Prostate Cancer

Prostate cancer is the most common cancer diagnosed in men, apart from skin cancer. The risk increases with age.

Many prostate cancers grow very slowly and may not cause problems for many years, but many are more agressive and can become life threatening.

Prostate Cancer Risk Assessment aims to:

  1. Find Prostate cancer at a stage when it is potentially curable, in men who will benefit from treatment
  2. Reassure men who do not have an increased risk of Prostate cancer, and
  3. Give you an individual long-term risk assessment plan.

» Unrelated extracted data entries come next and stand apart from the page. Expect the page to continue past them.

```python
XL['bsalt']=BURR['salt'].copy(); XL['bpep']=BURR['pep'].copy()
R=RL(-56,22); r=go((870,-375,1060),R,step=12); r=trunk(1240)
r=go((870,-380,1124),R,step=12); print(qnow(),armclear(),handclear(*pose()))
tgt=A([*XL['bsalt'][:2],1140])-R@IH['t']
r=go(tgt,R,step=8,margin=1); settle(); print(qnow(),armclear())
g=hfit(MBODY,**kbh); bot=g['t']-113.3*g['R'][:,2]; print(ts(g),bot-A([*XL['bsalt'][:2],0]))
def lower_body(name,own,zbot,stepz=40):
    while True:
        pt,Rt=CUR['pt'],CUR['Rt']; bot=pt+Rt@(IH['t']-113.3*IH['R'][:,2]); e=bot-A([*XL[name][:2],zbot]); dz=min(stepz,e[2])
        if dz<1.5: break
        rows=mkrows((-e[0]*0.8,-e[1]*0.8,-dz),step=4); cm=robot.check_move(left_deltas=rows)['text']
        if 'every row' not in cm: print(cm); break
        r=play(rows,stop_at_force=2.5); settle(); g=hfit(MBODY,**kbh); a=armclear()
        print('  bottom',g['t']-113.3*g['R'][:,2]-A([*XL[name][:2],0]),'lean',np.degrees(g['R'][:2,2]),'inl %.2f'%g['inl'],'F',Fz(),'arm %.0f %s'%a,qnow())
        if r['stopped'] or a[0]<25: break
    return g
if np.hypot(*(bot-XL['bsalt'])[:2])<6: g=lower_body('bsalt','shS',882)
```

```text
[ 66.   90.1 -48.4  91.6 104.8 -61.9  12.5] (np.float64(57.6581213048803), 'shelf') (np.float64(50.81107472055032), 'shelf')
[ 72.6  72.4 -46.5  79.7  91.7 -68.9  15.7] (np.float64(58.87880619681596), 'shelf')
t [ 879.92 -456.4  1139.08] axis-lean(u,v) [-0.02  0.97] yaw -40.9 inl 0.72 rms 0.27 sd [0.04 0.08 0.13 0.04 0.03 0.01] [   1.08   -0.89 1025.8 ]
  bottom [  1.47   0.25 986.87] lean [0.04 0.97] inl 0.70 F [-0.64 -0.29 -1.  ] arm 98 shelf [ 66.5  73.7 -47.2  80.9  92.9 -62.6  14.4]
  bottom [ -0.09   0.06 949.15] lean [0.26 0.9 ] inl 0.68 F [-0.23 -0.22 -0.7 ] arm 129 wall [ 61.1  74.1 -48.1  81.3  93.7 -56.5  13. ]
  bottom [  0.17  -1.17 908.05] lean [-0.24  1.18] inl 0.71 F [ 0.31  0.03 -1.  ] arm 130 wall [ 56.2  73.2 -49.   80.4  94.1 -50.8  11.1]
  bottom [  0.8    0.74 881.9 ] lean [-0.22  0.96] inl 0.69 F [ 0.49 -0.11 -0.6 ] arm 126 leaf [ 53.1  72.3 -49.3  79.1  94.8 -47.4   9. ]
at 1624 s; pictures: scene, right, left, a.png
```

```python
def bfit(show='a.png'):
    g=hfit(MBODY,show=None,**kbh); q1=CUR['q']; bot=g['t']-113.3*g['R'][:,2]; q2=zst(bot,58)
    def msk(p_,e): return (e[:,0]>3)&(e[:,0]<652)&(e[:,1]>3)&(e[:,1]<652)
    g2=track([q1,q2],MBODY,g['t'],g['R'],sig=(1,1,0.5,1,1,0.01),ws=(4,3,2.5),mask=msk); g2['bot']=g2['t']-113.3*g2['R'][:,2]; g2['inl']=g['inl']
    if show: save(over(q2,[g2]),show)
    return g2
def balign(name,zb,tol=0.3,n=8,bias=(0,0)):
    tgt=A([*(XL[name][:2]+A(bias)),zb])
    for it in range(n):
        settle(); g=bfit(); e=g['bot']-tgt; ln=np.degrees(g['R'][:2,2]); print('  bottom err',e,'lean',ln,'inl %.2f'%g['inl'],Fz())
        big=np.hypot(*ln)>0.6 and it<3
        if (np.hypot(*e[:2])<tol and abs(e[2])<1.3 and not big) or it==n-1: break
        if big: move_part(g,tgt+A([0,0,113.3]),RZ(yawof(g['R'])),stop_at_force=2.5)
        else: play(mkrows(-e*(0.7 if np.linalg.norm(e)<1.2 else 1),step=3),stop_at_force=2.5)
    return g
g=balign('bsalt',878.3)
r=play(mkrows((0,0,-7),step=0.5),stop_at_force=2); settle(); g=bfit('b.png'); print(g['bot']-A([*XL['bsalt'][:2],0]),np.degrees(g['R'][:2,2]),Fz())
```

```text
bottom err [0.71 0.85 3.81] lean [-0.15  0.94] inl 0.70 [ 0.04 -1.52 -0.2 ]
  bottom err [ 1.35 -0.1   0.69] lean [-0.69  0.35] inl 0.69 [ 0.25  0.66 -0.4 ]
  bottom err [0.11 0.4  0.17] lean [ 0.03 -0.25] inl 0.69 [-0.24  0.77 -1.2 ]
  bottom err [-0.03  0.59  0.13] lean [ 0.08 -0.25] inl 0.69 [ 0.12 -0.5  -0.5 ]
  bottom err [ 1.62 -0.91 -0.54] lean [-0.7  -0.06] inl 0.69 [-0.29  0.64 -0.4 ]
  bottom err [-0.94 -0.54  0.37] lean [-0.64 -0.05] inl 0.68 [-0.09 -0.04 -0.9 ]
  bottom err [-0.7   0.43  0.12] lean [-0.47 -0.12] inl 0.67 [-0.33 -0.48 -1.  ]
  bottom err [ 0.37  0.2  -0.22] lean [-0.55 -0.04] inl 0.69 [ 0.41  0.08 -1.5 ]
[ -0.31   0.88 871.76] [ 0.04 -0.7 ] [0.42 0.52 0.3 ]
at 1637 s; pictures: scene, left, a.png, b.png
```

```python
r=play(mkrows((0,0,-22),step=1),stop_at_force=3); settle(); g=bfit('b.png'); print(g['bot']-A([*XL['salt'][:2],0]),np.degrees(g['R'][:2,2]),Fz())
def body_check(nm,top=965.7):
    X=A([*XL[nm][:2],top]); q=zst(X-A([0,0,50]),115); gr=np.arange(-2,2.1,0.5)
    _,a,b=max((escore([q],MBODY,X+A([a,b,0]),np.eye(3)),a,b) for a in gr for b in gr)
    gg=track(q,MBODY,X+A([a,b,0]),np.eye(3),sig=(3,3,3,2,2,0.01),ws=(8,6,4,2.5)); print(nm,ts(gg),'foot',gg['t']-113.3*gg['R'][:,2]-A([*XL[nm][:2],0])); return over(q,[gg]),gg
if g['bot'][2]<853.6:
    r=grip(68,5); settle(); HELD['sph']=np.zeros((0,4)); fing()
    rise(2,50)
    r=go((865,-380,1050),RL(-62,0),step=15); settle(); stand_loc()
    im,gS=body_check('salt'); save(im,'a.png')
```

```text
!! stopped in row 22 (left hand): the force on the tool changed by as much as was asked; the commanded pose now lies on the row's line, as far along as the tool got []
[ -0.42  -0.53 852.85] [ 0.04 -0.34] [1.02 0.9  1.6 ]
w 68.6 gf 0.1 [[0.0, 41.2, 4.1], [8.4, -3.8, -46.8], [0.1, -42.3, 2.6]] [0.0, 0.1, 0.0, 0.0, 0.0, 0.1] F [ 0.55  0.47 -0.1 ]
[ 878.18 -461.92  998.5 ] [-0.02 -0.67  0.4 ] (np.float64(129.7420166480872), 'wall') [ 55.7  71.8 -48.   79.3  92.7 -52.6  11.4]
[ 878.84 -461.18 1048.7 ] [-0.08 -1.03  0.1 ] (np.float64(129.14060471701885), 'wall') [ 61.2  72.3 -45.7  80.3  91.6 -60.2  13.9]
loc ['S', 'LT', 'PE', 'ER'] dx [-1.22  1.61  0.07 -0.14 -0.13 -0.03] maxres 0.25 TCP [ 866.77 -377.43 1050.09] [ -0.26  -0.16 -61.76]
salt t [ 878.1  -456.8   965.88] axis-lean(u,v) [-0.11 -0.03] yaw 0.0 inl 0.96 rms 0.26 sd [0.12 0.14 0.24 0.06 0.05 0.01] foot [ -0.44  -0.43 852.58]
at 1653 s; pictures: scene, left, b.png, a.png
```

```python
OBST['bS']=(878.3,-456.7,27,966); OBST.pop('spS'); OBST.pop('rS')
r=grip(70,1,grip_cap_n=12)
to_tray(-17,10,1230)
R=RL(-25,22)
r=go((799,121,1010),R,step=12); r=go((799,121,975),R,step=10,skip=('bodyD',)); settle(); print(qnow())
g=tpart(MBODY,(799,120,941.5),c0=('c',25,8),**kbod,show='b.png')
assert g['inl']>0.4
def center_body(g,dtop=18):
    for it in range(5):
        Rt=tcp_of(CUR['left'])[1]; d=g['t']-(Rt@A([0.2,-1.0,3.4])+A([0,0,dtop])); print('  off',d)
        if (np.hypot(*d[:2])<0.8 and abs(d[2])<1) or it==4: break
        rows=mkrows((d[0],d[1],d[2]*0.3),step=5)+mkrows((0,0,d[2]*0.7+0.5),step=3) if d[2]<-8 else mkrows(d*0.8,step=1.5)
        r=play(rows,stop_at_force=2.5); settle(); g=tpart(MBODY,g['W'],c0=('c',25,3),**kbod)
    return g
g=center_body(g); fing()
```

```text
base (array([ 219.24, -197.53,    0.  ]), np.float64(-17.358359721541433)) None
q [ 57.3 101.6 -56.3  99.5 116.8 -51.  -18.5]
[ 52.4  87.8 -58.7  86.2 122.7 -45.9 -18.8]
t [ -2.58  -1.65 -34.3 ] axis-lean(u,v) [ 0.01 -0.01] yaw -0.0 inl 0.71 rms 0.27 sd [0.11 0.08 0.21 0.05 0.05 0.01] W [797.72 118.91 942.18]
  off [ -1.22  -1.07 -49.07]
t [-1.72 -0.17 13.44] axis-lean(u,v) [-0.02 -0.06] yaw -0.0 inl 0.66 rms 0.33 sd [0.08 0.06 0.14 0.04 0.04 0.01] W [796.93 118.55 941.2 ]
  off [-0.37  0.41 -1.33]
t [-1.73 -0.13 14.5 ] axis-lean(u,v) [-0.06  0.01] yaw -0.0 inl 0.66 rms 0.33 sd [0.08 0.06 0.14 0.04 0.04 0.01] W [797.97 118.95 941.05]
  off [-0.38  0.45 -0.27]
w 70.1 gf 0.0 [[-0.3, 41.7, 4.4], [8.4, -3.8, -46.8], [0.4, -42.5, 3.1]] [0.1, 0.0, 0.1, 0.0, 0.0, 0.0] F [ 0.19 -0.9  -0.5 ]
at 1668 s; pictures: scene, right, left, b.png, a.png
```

This is particularly important if you have an elevated PSA or family history of Prostate cancer.

What is PSA?

Prostate Specific Antigen (or PSA) is a blood test that can be used (in combination with family history, examination and sometimes MRI) to assess Prostate cancer risk. Men with Prostate cancer can have an elevated PSA test, but an elevated test does not necessarily mean prostate cancer is present.

Age

"Age-specific" PSA

< 50 years

< 2.5 ng/ml

50-60 years

< 3.5 ng/ml

60-70 years

< 4.5 ng/ml

> 70 years

< 6.5 ng/ml

"Age-specific" PSA reference ranges are useful as the prostate grows with age, and PSA increases (see table).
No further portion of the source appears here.